La justicia británica decidirá en 2020 el futuro de Julian Assange

Foto: Archivo
Julian Assange levanta el puño izquierdo.

 

Prensa Latina

La abogada de Julian Assange, Jennifer Robinson, alertó que la solicitud de extradición presentada por Estados Unidos contra el fundador de Wikileaks busca coartar el periodismo de investigación y la libertad de expresión.

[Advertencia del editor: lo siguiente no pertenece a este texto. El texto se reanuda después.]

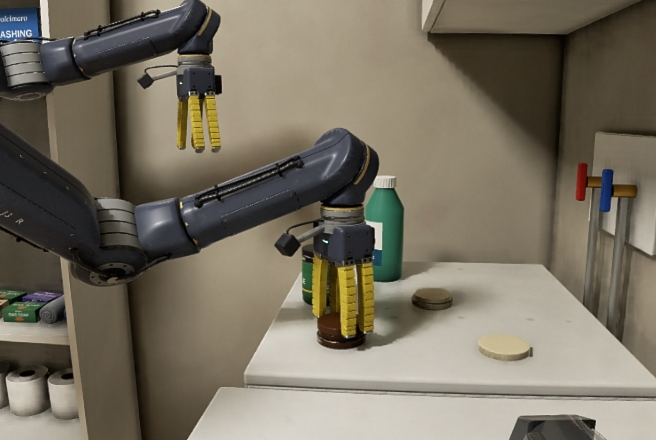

Esta acusación tendrá un efecto intimidatorio y afectará al periodismo y a los medios de prensa en todo el mundo, aseguró la letrada, en declaraciones a la prensa frente a la corte londinense que este viernes fijó para febrero de 2020 la audiencia sobre la petición presentada por el Departamento de Justicia norteamericano.

PERIODISTA 
Según Robinson, quien integra el equipo de defensa del periodista australiano, resulta inadmisible que se pretenda extraditar y juzgar a un comunicador, que además no es ciudadano estadounidense, por publicar información veraz sobre Estados Unidos.

Este caso es una afrenta indignante a la protección periodística, expresó la abogada, tras admitir —no obstante— que su cliente se enfrenta a un proceso complejo, y de una escala y envergadura enormes.

Al respecto, Robinson señaló que Assange, quien cumple una sentencia de 50 semanas de cárcel en una prisión londinense de máxima seguridad en las afueras de Londres, se encuentra bajo una presión increíble, y padece graves problemas de salud como resultado de los siete años que estuvo asilado en la Embajada de Ecuador en esta capital, y el encarcelamiento actual.

El ciberactivista se refugió en la legación diplomática ecuatoriana en junio de 2012 para evitar ser enviado a Suecia, donde es investigado por presuntos delitos sexuales que niega haber cometido.

Según Assange, el caso de la Fiscalía sueca formaba parte de una estratagema para enviarlo a Estados Unidos, que quiere juzgarlo por haber divulgado en el portal digital Wikileaks centenares de miles de archivos secretos de la diplomacia y los militares norteamericanos.

Arrestado por Scotland Yard el 11 de abril después de que el Gobierno ecuatoriano le retiró la protección diplomática, Assange fue condenado por la justicia británica a cumplir 50 semanas de cárcel por violar la fianza concedida en relación con la investigación sueca.

ESTADOS UNIDOS 
Inmediatamente después de su detención, el Departamento de Justicia de Estados Unidos presentó al Reino Unido una solicitud de extradición, la cual ya fue firmada y certificada por el Gobierno británico.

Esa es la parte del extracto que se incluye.